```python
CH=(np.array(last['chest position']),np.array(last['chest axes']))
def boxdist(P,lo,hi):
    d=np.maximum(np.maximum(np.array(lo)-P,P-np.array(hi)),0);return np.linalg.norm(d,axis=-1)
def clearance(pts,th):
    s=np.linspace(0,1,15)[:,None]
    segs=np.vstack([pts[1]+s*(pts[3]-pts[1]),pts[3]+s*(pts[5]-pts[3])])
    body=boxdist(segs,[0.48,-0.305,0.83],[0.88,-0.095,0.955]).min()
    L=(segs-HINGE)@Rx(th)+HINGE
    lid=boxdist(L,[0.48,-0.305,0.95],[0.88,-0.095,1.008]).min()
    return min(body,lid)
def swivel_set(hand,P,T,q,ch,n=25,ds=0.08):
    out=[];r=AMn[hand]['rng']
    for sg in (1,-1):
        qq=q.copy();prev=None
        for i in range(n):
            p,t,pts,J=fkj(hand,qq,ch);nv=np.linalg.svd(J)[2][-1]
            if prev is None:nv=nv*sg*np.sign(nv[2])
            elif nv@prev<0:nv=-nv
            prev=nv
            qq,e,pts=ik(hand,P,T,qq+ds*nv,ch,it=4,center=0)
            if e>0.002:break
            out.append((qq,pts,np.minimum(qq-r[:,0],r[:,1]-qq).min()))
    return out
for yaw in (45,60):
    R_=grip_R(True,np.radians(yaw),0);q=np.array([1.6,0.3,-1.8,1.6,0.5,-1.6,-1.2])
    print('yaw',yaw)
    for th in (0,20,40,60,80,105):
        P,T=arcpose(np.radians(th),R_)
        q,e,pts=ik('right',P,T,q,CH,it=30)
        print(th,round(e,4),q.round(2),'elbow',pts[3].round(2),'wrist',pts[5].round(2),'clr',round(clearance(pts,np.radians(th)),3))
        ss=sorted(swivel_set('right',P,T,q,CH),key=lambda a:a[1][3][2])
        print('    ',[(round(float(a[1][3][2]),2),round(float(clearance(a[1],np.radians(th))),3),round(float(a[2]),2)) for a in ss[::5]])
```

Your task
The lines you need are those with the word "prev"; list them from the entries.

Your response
        qq=q.copy();prev=None
            if prev is None:nv=nv*sg*np.sign(nv[2])
            elif nv@prev<0:nv=-nv
            prev=nv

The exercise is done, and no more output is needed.